State v. Trowbridge, 11514

CourtUnited States State Supreme Court of Idaho
Citation97 Idaho 93,540 P.2d 278
Docket NumberNo. 11514,11514
PartiesSTATE of Idaho, Plaintiff-Respondent, v. William TROWBRIDGE, Defedant-Appellant.
Decision Date31 July 1975

Severt Swenson, Jr., of Becker, Swenson & Shaw, Gooding, for defendant-appellant.

W. Anthony Park, Atty. Gen., Jake Peterson, Asst. Atty. Gen., Boise, for plaintiff-respondent.

McQUADE, Chief Justice.

This is an appeal from a judgment of conviction entered following a jury determination of guilt. We reverse and remand for a new trial.

Appellant, William Trowbridge, was convicted of receiving stolen property in violation of I.C. § 18-4612. 1 Four unbranded range calves were brought to appellant's farm by his brother, James Trowbridge. 2 James Trowbridge was then employed as a range rider, having started work some two to three weeks prior to the commission of this alleged offense. James Trowbridgewas to tend the 2400 to 2600 head of cattle which were ranged in common by the Star Lake Cattlemen's Association.

At trial James Trowbridge testified that when he started to work for the association, the cattle had been left unattended for several weeks and were scattered. Some calves were not 'mothered-up.' He told several of the ranchers about this confused situation, but nothing resulted. Finally, he took four calves to appellant's farm where they were fed, doctored and pastured. Appellant testified that he did not hide the calves, brand them, or hold them for sale. Appellant was found guilty, a judgment of conviction was entered, and he was sentenced to three years' maximum imprisonment with the trial court retaining 120 days' withheld jurisdiction.

On appeal, appellant urges three assignments of error: (1) The trial court erred in instructing the jury that a presumption of guilt arises from the possession of recently stolen property; (2) the evidence was insufficient to sustain the verdict; and (3) alleged non-responsive answers by a State's witness tending to impune appellant's character and reputation and infer participation in other acts of misconduct were improperly admitted into evidence.

We hold the trial court erred in instructing the jury that a presumption of guilt arises when the defendant is found in possession of recently stolen property and reverse the judgment of conviction for that reason. Because of our disposition of this case, we find it necessary to discuss only appellant's first and third assignments of error.

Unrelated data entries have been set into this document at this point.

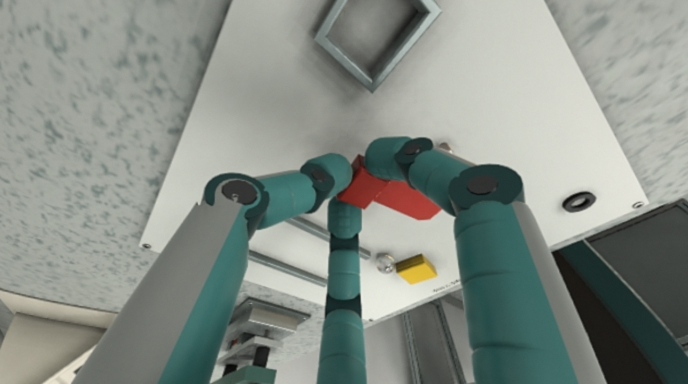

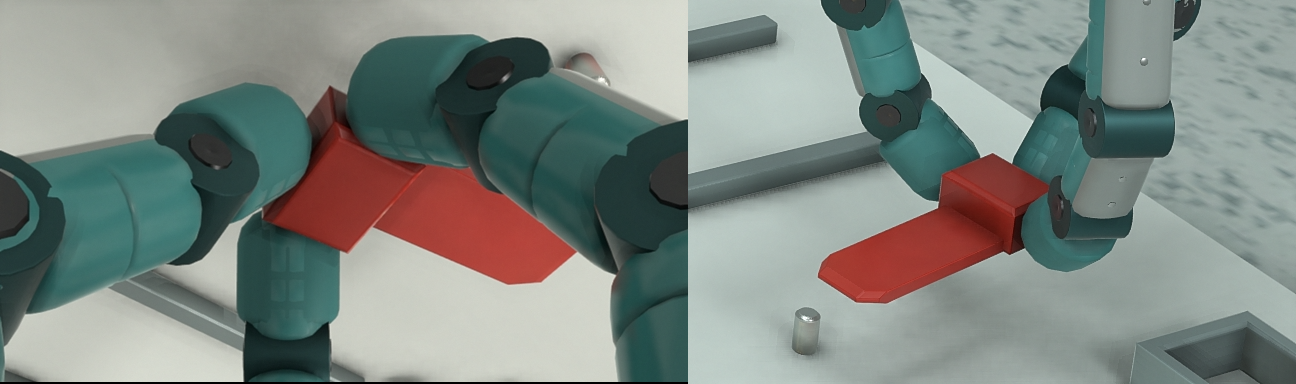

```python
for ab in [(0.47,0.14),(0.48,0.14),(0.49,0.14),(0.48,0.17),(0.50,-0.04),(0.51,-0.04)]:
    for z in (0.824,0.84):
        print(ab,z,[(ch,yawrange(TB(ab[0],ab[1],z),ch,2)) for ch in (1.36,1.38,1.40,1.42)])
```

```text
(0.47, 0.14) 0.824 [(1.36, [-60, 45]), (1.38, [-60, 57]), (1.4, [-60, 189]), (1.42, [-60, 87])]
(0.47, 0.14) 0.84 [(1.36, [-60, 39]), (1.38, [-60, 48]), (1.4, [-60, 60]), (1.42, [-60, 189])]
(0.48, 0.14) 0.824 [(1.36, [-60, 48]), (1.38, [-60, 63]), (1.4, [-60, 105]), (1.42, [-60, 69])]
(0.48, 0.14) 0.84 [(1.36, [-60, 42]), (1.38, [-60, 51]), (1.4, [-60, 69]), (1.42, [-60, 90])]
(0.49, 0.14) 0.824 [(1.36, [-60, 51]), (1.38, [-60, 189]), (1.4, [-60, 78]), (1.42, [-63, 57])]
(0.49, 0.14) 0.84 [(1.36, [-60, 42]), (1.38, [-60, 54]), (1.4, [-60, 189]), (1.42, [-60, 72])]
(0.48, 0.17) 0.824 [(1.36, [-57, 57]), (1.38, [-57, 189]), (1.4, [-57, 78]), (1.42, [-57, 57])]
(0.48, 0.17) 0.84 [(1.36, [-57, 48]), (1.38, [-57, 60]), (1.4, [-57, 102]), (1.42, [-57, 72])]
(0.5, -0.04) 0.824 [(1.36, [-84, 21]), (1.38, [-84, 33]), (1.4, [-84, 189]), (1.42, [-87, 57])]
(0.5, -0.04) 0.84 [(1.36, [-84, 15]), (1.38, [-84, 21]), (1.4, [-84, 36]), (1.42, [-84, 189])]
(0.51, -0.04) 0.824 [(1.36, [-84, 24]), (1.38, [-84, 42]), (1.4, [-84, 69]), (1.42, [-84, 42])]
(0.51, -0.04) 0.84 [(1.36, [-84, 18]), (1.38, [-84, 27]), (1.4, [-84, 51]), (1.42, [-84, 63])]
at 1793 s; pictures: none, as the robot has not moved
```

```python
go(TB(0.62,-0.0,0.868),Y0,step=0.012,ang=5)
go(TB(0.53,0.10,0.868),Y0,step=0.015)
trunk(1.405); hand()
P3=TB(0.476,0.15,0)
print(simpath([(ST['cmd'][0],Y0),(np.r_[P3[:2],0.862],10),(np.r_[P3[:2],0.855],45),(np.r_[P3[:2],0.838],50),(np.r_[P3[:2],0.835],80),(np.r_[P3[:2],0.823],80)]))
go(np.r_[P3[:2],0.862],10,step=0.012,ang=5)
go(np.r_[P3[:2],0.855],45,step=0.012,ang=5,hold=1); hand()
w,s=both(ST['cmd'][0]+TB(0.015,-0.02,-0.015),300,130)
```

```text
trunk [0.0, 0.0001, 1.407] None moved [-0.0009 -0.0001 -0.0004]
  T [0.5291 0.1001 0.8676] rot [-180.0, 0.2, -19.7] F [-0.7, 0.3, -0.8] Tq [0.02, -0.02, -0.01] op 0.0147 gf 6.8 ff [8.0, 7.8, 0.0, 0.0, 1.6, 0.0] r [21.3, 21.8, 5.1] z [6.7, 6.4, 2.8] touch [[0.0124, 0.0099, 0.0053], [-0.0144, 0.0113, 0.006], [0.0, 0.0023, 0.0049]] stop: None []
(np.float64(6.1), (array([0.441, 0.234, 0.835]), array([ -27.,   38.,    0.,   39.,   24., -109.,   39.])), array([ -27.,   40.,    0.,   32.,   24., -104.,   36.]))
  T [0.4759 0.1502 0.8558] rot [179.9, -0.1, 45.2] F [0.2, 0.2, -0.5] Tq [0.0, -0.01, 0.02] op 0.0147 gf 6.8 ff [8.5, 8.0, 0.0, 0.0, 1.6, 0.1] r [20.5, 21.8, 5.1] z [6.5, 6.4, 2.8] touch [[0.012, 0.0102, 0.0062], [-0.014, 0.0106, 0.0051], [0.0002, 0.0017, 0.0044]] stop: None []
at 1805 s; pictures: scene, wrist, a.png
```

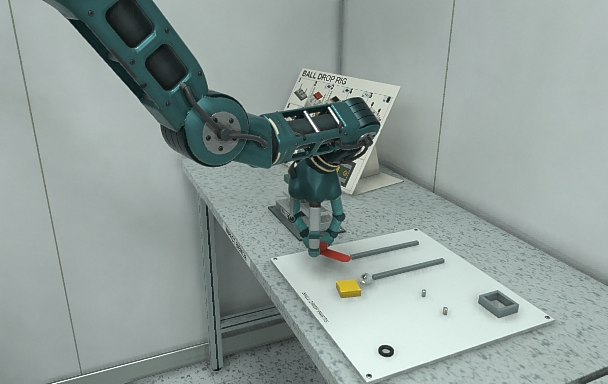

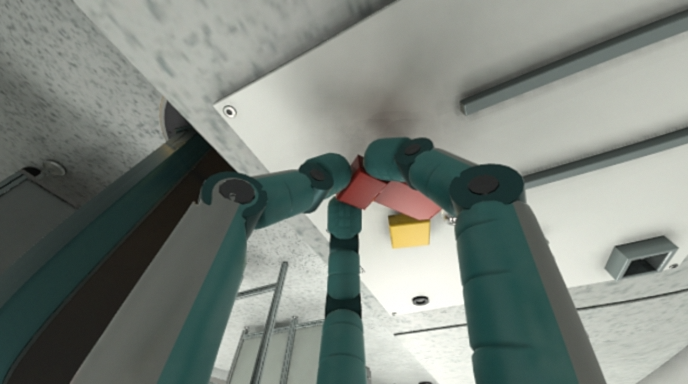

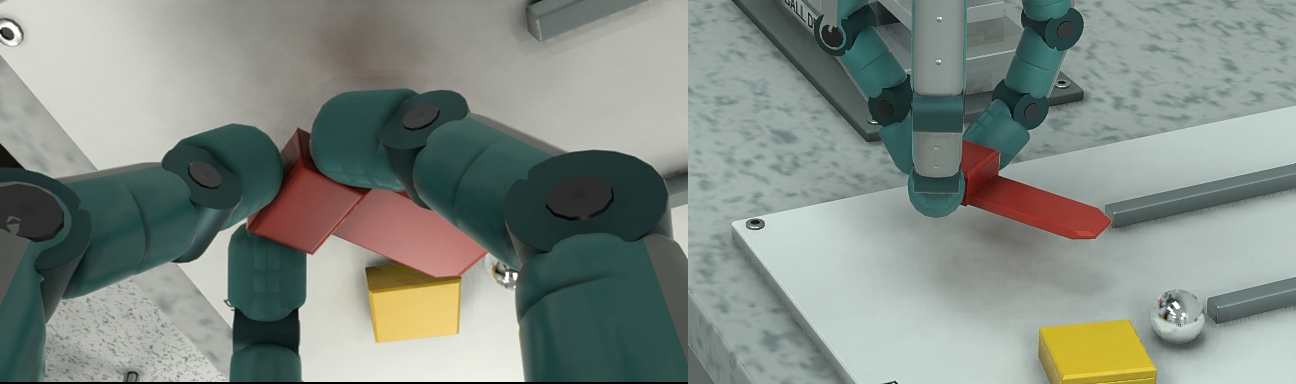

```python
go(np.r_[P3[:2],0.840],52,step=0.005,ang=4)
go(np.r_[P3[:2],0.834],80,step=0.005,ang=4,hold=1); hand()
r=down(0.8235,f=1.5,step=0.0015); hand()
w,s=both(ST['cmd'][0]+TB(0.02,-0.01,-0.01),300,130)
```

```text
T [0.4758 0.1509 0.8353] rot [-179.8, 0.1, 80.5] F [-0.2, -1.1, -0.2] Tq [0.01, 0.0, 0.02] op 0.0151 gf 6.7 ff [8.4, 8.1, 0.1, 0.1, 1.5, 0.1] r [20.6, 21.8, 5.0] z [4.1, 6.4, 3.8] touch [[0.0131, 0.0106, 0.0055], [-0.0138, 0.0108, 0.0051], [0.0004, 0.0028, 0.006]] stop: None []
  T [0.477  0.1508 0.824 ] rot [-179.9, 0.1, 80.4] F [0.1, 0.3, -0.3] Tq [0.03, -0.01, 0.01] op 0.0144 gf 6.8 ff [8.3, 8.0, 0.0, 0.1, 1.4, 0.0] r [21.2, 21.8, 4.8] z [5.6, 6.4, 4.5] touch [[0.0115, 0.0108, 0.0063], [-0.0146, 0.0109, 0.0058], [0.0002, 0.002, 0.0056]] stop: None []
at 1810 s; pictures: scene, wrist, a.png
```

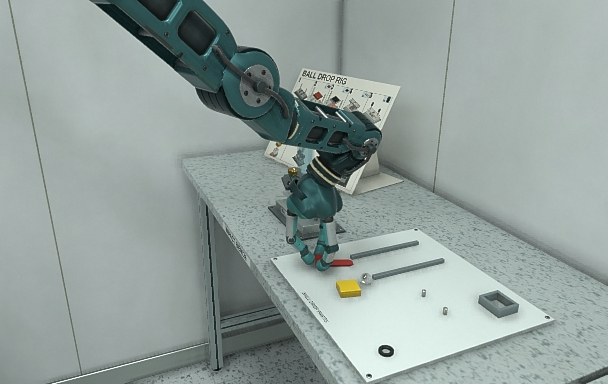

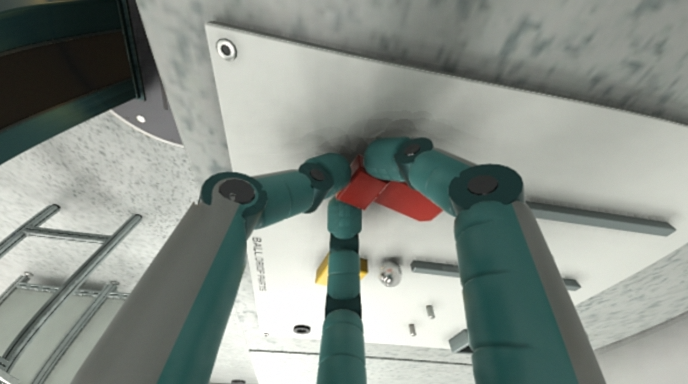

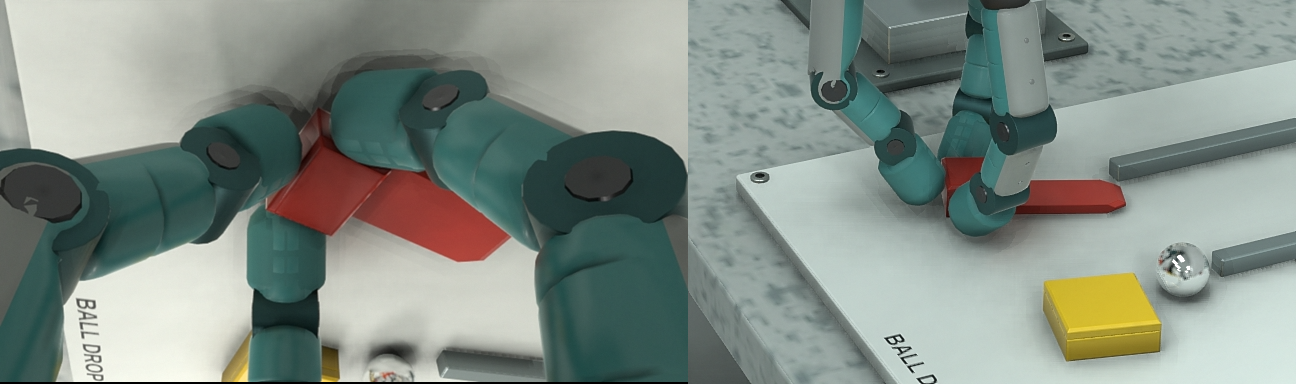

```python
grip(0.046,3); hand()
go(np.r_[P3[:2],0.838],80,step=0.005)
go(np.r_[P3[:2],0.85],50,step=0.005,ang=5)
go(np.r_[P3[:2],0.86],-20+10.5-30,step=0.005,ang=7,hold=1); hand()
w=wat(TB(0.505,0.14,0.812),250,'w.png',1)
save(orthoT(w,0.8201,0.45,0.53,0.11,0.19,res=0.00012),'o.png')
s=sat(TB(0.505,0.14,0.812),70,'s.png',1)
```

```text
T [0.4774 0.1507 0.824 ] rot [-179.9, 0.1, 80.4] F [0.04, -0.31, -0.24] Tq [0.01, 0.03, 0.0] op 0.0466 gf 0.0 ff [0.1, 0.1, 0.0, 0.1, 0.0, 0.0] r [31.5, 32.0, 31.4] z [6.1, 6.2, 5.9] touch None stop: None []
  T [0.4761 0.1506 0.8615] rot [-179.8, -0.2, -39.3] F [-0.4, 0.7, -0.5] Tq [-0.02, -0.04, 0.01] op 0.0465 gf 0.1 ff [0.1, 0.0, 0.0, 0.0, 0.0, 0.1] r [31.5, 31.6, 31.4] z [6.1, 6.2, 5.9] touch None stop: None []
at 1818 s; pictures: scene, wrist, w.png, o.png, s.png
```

The trial, court charged the jury with seventeen instructions, including the contested instruction:

'Instruction No. 9

You are instructed that unless possession of recently stolen property is satisfactorily explained there arises a presumption of guilt.'

Appellant maintains that the instant instruction erroneously shifts the burden of proof from the State to the defendant, as to guilty knowledge or belief and felonious intent to exercise ownership over the property, once the State proves possession. This, he maintains, unconstitutionally infringes upon the presumption of innocence accorded under the process clause of the Fourteenth Amendment of the United States Constitution. If, as may have happened in the instant case, a jury instruction lessens the State's burden of proof so that an accused can be convicted without proof beyond a reasonable doubt of all elements of the offense, then the conviction must be reversed as inconsistent with that constitutionally protected presumption of innocence. 3

Jury instructions denominating the principle that a presumption of guilt arises from the possession of recently stolen property have been sanctioned by this Court. Originally, the Court phrased this principle in terms of a 'permissive inference' whereby the possession of recently stolen property was a circumstance from which, when unexplained, the guilt of the accused may be inferred. 4 Later decisions of this Court for the most part abandoned this permissive inference theory and have, instead, held that a presumption of guilt arises from the unexplained possession of recently stolen property. 5 This presumption has been applied in prosecutions for larceny and burglary. We are now asked to extend the use of this presumption and accompanying instruction to prosecutions for another crime of a larcenous nature, that of receiving stolen property. We decline to sanction the use of this conclusion in the form of presumption, as set out by the trial court, in cases dealing with the receipt of stolen property.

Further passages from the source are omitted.